Today, the Tax Policy Center released a new analysis of the McCain and Obama tax plans, which provides a comparison between what each of the candidates says on taxes (their actual plans) and what their campaign advisors claim. It finds that the true cost of Senator McCain’s tax proposals is $2.8 trillion larger than what his advisors have acknowledged. And most of that $2.8 trillion is the cost of yet more tax cuts for corporations and the wealthy. The plan still offers very little for ordinary Americans.

While the Tax Policy Center analysis has some flaws, it confirms a number of important points about the candidates’ tax plans:

  1. John McCain’s actual tax policies are $2.8 trillion more expensive than his advisors previously admitted.
  2. Even the extra $2.8 trillion in tax cuts does not change the fact that, as the National Review editorialized, “the McCain plan… offers very little in the way of direct benefits to Americans in the middle of the income scale.” McCain’s true, expensive tax cut offers only half as much to the middle class as the Obama tax plan. (The original plan described by advisers offered one-third as much to the middle class as the Obama plan.)

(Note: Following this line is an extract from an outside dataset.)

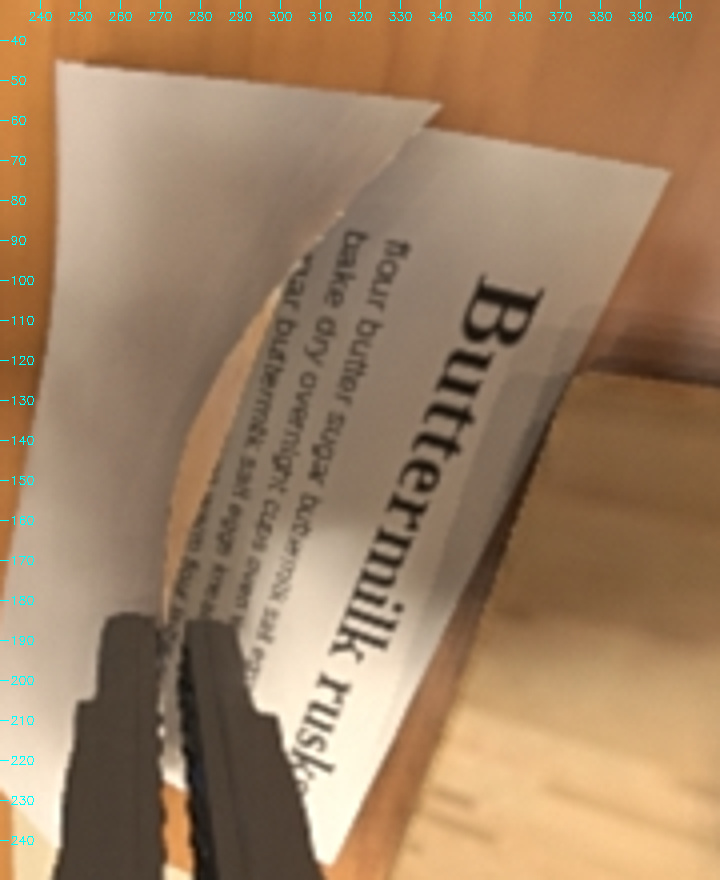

  3. McCain’s true tax policies are even more stacked against typical families than his campaign previously admitted – giving a total of $1.8 trillion in tax cuts to corporations and more than a half-million dollars ($577,000) per year to the 0.1 percent of taxpayers who make more than $2.8 million per year. A different analysis shows that the oil companies would get $4 billion of these tax cuts, including $1.2 billion for Exxon-Mobil alone.
  4. IRS data shows that McCain’s only middle class tax cut provides $0 in direct relief to 101 million households. Ninety seven percent of seniors would get nothing from McCain’s middle class tax cut.
  5. Obama’s numbers add up – while McCain’s plan would add $3.4 trillion to the deficit over the next decade and would require cutting Social Security and Medicare by 56 percent to meet McCain’s goal of balancing the budget in 2013.